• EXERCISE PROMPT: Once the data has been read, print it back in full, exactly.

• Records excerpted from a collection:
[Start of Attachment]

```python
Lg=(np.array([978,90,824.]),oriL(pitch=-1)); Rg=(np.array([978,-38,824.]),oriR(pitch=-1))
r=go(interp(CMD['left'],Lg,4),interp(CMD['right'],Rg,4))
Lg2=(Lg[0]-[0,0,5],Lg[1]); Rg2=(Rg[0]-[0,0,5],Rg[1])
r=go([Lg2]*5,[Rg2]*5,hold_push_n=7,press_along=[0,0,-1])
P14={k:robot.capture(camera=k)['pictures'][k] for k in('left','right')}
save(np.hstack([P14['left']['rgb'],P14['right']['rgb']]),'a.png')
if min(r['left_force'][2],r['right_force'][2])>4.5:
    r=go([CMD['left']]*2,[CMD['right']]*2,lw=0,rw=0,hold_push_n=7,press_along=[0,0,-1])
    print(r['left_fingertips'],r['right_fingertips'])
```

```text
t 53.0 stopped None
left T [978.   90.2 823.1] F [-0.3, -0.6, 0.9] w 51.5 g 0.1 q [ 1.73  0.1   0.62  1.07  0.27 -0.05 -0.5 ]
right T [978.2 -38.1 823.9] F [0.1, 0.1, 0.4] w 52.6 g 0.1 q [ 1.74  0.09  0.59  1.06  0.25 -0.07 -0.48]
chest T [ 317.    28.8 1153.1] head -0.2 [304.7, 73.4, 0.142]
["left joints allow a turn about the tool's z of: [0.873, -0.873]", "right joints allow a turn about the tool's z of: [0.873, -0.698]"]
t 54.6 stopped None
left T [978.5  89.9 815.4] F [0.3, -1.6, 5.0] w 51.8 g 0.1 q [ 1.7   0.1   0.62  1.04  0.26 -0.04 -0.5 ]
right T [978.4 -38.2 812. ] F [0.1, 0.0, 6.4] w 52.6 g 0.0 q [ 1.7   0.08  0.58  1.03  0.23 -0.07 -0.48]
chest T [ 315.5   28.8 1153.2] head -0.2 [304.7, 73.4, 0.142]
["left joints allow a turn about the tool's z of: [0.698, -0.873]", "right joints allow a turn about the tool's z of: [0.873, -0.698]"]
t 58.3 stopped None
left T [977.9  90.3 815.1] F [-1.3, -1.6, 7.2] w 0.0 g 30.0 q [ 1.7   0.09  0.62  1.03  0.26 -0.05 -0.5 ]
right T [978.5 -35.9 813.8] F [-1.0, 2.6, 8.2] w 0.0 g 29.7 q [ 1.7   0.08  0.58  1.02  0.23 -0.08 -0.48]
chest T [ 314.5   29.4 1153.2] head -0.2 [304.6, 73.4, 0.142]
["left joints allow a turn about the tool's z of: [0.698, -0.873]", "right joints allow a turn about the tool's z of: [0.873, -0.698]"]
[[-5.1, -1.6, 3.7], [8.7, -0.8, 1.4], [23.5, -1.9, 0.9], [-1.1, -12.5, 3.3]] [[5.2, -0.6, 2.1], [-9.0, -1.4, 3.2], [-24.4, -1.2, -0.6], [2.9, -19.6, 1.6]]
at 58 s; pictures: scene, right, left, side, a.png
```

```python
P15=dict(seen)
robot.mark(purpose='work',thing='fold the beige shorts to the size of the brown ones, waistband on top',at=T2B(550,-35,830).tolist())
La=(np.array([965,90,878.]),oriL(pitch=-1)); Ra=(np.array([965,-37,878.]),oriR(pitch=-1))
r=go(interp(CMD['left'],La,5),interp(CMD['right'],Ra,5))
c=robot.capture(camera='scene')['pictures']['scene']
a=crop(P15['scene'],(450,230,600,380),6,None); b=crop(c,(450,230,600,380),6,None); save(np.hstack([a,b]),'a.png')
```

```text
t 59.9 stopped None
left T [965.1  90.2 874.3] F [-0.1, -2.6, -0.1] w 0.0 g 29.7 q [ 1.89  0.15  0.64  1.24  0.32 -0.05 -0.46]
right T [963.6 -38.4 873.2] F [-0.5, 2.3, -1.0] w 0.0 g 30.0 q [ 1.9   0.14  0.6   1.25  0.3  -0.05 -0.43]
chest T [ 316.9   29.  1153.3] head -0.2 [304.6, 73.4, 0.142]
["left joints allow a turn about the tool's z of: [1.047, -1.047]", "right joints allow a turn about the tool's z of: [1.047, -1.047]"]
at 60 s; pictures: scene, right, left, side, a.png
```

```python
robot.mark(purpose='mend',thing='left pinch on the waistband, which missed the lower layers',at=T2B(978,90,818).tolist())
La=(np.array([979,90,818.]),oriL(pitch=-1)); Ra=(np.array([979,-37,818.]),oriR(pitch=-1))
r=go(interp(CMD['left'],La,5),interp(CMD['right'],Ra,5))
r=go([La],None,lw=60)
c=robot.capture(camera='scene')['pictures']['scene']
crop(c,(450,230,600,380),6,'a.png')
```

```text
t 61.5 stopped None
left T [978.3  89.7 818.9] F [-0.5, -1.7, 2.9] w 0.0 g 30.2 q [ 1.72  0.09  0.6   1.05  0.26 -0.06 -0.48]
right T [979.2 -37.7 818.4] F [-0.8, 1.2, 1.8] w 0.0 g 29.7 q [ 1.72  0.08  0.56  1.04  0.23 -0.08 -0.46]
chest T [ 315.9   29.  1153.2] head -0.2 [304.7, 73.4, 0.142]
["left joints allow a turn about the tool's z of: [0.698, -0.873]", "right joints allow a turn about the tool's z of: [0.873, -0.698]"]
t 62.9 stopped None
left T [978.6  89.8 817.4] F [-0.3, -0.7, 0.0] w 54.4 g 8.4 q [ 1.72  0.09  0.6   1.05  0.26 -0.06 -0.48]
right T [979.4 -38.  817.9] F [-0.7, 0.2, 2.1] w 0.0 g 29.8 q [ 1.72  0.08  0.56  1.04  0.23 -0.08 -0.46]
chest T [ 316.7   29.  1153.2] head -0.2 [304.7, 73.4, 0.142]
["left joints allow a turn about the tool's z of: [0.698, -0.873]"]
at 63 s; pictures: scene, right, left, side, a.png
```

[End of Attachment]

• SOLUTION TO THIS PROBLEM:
```python
Lg=(np.array([978,90,824.]),oriL(pitch=-1)); Rg=(np.array([978,-38,824.]),oriR(pitch=-1))
r=go(interp(CMD['left'],Lg,4),interp(CMD['right'],Rg,4))
Lg2=(Lg[0]-[0,0,5],Lg[1]); Rg2=(Rg[0]-[0,0,5],Rg[1])
r=go([Lg2]*5,[Rg2]*5,hold_push_n=7,press_along=[0,0,-1])
P14={k:robot.capture(camera=k)['pictures'][k] for k in('left','right')}
save(np.hstack([P14['left']['rgb'],P14['right']['rgb']]),'a.png')
if min(r['left_force'][2],r['right_force'][2])>4.5:
    r=go([CMD['left']]*2,[CMD['right']]*2,lw=0,rw=0,hold_push_n=7,press_along=[0,0,-1])
    print(r['left_fingertips'],r['right_fingertips'])
```

```text
t 53.0 stopped None
left T [978.   90.2 823.1] F [-0.3, -0.6, 0.9] w 51.5 g 0.1 q [ 1.73  0.1   0.62  1.07  0.27 -0.05 -0.5 ]
right T [978.2 -38.1 823.9] F [0.1, 0.1, 0.4] w 52.6 g 0.1 q [ 1.74  0.09  0.59  1.06  0.25 -0.07 -0.48]
chest T [ 317.    28.8 1153.1] head -0.2 [304.7, 73.4, 0.142]
["left joints allow a turn about the tool's z of: [0.873, -0.873]", "right joints allow a turn about the tool's z of: [0.873, -0.698]"]
t 54.6 stopped None
left T [978.5  89.9 815.4] F [0.3, -1.6, 5.0] w 51.8 g 0.1 q [ 1.7   0.1   0.62  1.04  0.26 -0.04 -0.5 ]
right T [978.4 -38.2 812. ] F [0.1, 0.0, 6.4] w 52.6 g 0.0 q [ 1.7   0.08  0.58  1.03  0.23 -0.07 -0.48]
chest T [ 315.5   28.8 1153.2] head -0.2 [304.7, 73.4, 0.142]
["left joints allow a turn about the tool's z of: [0.698, -0.873]", "right joints allow a turn about the tool's z of: [0.873, -0.698]"]
t 58.3 stopped None
left T [977.9  90.3 815.1] F [-1.3, -1.6, 7.2] w 0.0 g 30.0 q [ 1.7   0.09  0.62  1.03  0.26 -0.05 -0.5 ]
right T [978.5 -35.9 813.8] F [-1.0, 2.6, 8.2] w 0.0 g 29.7 q [ 1.7   0.08  0.58  1.02  0.23 -0.08 -0.48]
chest T [ 314.5   29.4 1153.2] head -0.2 [304.6, 73.4, 0.142]
["left joints allow a turn about the tool's z of: [0.698, -0.873]", "right joints allow a turn about the tool's z of: [0.873, -0.698]"]
[[-5.1, -1.6, 3.7], [8.7, -0.8, 1.4], [23.5, -1.9, 0.9], [-1.1, -12.5, 3.3]] [[5.2, -0.6, 2.1], [-9.0, -1.4, 3.2], [-24.4, -1.2, -0.6], [2.9, -19.6, 1.6]]
at 58 s; pictures: scene, right, left, side, a.png
```

```python
P15=dict(seen)
robot.mark(purpose='work',thing='fold the beige shorts to the size of the brown ones, waistband on top',at=T2B(550,-35,830).tolist())
La=(np.array([965,90,878.]),oriL(pitch=-1)); Ra=(np.array([965,-37,878.]),oriR(pitch=-1))
r=go(interp(CMD['left'],La,5),interp(CMD['right'],Ra,5))
c=robot.capture(camera='scene')['pictures']['scene']
a=crop(P15['scene'],(450,230,600,380),6,None); b=crop(c,(450,230,600,380),6,None); save(np.hstack([a,b]),'a.png')
```

```text
t 59.9 stopped None
left T [965.1  90.2 874.3] F [-0.1, -2.6, -0.1] w 0.0 g 29.7 q [ 1.89  0.15  0.64  1.24  0.32 -0.05 -0.46]
right T [963.6 -38.4 873.2] F [-0.5, 2.3, -1.0] w 0.0 g 30.0 q [ 1.9   0.14  0.6   1.25  0.3  -0.05 -0.43]
chest T [ 316.9   29.  1153.3] head -0.2 [304.6, 73.4, 0.142]
["left joints allow a turn about the tool's z of: [1.047, -1.047]", "right joints allow a turn about the tool's z of: [1.047, -1.047]"]
at 60 s; pictures: scene, right, left, side, a.png
```

```python
robot.mark(purpose='mend',thing='left pinch on the waistband, which missed the lower layers',at=T2B(978,90,818).tolist())
La=(np.array([979,90,818.]),oriL(pitch=-1)); Ra=(np.array([979,-37,818.]),oriR(pitch=-1))
r=go(interp(CMD['left'],La,5),interp(CMD['right'],Ra,5))
r=go([La],None,lw=60)
c=robot.capture(camera='scene')['pictures']['scene']
crop(c,(450,230,600,380),6,'a.png')
```

```text
t 61.5 stopped None
left T [978.3  89.7 818.9] F [-0.5, -1.7, 2.9] w 0.0 g 30.2 q [ 1.72  0.09  0.6   1.05  0.26 -0.06 -0.48]
right T [979.2 -37.7 818.4] F [-0.8, 1.2, 1.8] w 0.0 g 29.7 q [ 1.72  0.08  0.56  1.04  0.23 -0.08 -0.46]
chest T [ 315.9   29.  1153.2] head -0.2 [304.7, 73.4, 0.142]
["left joints allow a turn about the tool's z of: [0.698, -0.873]", "right joints allow a turn about the tool's z of: [0.873, -0.698]"]
t 62.9 stopped None
left T [978.6  89.8 817.4] F [-0.3, -0.7, 0.0] w 54.4 g 8.4 q [ 1.72  0.09  0.6   1.05  0.26 -0.06 -0.48]
right T [979.4 -38.  817.9] F [-0.7, 0.2, 2.1] w 0.0 g 29.8 q [ 1.72  0.08  0.56  1.04  0.23 -0.08 -0.46]
chest T [ 316.7   29.  1153.2] head -0.2 [304.7, 73.4, 0.142]
["left joints allow a turn about the tool's z of: [0.698, -0.873]"]
at 63 s; pictures: scene, right, left, side, a.png
```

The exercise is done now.